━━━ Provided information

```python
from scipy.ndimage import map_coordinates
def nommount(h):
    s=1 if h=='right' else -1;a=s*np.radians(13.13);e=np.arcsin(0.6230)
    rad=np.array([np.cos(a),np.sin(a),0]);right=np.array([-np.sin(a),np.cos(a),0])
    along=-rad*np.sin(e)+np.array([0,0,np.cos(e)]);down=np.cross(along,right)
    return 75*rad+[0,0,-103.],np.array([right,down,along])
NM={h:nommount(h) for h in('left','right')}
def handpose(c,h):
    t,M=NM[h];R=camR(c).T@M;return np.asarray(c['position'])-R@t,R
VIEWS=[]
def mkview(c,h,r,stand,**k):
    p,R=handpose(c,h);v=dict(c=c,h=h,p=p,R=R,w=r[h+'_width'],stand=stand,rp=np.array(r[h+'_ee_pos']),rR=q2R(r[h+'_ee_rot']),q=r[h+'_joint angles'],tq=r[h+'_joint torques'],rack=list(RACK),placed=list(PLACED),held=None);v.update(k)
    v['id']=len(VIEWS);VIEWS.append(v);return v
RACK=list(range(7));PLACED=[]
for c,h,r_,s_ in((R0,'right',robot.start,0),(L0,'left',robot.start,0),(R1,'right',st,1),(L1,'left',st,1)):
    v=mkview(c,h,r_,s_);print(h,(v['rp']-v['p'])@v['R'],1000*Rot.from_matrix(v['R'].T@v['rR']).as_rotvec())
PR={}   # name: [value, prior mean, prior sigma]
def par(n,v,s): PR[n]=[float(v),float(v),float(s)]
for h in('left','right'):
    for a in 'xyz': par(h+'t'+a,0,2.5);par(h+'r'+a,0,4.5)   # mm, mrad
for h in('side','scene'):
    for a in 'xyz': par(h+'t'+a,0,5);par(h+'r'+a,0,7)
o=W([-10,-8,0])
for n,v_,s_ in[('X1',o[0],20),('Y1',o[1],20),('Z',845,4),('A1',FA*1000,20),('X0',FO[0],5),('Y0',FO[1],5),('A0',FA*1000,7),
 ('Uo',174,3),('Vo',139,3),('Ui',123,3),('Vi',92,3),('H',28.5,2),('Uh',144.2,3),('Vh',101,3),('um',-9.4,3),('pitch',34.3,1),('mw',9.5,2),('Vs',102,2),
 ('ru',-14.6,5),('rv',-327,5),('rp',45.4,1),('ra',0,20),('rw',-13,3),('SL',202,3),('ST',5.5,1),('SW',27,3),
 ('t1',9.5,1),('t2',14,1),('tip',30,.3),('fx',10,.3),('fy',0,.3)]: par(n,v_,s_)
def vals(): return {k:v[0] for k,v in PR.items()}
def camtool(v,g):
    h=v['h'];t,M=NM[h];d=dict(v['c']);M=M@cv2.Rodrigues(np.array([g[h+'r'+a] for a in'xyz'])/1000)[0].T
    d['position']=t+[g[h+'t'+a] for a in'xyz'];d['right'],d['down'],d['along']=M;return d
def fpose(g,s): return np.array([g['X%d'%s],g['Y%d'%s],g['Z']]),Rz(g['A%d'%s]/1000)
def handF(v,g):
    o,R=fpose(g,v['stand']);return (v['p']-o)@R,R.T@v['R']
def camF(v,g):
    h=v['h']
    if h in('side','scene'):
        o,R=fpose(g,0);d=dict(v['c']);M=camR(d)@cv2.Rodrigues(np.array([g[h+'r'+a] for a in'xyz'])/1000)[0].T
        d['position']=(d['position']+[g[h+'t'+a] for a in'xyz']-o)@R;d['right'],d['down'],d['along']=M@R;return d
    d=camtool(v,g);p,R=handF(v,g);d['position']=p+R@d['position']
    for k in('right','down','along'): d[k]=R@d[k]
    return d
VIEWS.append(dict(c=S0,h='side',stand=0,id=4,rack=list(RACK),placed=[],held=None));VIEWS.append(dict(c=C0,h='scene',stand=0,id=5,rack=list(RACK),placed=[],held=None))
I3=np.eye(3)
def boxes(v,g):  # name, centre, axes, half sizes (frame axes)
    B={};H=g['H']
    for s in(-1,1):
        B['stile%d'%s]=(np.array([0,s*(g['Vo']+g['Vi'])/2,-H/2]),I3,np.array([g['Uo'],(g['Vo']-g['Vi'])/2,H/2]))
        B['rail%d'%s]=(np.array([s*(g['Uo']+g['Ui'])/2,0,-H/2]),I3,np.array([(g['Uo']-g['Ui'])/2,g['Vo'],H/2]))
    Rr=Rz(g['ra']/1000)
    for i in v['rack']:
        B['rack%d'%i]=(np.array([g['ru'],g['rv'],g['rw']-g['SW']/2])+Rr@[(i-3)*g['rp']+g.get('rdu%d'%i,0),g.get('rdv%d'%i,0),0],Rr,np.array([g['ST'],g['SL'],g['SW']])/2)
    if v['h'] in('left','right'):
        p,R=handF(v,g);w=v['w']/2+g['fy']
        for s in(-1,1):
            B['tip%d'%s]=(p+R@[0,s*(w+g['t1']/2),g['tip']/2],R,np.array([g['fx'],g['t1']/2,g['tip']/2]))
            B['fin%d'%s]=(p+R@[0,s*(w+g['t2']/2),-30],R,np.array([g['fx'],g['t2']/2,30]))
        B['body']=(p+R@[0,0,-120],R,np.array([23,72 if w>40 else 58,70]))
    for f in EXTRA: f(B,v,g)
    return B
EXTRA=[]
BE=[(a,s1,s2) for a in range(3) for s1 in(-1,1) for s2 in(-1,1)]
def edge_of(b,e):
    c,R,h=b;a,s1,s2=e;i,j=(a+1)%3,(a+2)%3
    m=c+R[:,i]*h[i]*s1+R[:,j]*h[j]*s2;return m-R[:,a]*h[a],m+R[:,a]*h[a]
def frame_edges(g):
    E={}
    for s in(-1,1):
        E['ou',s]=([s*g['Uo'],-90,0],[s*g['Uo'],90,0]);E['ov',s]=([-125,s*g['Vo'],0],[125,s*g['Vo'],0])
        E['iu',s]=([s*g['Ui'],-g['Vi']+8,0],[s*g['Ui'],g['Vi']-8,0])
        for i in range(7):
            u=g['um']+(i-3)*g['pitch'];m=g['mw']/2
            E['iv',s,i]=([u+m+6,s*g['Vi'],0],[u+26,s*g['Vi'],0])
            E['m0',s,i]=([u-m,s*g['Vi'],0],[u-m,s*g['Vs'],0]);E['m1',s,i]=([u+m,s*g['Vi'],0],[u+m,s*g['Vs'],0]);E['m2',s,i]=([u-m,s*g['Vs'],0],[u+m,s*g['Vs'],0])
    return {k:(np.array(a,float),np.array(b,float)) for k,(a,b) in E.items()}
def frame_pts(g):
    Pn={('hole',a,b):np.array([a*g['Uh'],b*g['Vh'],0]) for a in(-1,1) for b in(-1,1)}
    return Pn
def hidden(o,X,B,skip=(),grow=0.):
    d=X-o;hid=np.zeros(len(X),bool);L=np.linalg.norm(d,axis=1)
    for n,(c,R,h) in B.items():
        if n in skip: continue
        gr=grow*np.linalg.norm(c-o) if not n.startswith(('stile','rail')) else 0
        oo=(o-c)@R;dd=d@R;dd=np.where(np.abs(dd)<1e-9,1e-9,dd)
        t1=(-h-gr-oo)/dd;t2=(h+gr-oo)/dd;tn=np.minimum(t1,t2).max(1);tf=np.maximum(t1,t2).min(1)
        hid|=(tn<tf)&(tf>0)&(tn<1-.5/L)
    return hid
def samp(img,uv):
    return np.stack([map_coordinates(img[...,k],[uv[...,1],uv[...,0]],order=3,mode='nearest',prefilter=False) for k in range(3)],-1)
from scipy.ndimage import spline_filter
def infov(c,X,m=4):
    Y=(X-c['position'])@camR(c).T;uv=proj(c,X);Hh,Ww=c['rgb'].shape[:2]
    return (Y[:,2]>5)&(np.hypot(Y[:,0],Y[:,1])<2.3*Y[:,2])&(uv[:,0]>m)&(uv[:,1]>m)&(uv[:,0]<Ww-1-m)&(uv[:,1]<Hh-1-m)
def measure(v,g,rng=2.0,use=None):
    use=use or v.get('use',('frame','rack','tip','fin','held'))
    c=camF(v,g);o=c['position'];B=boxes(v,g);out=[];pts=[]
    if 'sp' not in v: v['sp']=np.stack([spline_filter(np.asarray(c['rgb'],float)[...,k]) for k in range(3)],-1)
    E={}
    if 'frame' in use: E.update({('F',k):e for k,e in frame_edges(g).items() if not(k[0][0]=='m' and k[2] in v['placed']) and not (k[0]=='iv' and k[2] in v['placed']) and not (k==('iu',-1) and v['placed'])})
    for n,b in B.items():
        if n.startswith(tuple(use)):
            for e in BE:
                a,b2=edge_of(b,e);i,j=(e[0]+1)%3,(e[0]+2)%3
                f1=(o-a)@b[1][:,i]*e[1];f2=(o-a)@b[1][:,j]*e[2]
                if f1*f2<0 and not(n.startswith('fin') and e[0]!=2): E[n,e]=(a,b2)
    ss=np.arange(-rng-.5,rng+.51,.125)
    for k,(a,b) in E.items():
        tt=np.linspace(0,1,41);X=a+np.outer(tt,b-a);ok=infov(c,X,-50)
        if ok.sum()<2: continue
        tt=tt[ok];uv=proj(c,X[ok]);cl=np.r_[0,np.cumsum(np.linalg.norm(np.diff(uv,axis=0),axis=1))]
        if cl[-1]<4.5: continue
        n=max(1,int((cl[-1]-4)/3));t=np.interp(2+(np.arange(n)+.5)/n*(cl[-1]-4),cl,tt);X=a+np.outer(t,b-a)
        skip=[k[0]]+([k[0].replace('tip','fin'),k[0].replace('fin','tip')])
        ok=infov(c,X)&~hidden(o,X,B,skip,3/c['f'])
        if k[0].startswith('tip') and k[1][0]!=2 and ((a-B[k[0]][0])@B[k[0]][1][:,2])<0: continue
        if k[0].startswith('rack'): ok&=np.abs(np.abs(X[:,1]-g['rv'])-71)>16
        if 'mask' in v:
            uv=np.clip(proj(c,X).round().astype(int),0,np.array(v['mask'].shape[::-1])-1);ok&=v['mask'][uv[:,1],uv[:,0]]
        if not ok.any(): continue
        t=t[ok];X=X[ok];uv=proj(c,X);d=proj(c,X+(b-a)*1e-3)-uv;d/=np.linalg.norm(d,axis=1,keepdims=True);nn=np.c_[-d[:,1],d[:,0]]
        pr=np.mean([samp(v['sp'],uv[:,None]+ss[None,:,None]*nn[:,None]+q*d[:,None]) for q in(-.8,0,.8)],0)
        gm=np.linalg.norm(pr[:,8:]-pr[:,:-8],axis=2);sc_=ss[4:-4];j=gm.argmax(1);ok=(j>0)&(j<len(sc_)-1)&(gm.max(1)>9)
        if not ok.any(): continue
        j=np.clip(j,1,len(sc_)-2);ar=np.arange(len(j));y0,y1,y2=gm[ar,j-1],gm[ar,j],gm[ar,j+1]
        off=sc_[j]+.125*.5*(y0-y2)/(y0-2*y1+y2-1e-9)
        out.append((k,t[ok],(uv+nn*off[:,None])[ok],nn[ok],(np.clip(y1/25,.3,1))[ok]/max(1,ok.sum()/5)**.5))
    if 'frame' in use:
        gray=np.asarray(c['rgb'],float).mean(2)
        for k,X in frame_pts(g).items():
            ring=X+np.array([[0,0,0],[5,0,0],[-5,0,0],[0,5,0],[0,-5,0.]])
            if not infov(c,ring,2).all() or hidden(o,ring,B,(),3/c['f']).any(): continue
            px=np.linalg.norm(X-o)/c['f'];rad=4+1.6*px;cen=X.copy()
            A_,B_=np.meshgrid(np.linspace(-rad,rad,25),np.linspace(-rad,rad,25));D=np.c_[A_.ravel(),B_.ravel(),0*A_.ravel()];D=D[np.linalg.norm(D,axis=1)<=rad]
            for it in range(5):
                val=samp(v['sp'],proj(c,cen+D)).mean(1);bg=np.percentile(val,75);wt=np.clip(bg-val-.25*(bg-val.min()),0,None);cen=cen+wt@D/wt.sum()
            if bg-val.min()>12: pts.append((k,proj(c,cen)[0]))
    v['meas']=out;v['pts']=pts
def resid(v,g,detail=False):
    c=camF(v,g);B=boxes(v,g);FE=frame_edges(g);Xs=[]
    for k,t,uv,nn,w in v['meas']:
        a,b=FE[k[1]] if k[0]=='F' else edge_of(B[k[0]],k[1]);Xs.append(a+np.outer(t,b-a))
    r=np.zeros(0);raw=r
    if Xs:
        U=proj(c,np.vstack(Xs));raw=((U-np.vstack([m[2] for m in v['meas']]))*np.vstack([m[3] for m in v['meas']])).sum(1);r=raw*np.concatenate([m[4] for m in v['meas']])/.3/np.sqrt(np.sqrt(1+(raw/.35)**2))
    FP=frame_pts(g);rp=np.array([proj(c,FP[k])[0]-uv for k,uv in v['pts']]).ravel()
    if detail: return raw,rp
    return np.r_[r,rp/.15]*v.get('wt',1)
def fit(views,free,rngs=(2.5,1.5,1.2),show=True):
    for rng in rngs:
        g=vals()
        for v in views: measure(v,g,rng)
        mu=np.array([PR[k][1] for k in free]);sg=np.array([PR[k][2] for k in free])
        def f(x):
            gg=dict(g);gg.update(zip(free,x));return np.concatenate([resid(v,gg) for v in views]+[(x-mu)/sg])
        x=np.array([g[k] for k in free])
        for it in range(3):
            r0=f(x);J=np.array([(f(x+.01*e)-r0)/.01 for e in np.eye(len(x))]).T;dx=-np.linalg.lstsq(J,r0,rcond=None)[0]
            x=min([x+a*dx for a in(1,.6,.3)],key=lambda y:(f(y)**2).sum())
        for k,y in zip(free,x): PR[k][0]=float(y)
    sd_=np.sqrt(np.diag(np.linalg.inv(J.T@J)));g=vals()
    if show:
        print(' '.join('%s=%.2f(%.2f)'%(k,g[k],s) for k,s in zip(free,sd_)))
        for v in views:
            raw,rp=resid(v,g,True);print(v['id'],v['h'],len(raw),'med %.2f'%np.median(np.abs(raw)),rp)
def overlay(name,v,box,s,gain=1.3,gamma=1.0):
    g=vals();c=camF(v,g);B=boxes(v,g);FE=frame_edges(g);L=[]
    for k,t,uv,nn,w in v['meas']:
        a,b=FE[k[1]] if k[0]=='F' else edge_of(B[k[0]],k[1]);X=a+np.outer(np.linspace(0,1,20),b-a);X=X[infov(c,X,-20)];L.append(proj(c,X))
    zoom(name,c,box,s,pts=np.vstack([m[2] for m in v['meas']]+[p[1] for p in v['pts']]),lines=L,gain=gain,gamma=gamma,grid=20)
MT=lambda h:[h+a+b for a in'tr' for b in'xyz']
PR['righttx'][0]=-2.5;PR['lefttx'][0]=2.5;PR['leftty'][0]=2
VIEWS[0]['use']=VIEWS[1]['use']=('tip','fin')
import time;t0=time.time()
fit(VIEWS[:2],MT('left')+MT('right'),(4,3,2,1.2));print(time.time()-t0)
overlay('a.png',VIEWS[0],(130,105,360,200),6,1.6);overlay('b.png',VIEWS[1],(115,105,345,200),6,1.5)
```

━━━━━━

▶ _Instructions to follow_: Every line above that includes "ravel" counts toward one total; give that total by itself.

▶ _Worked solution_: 2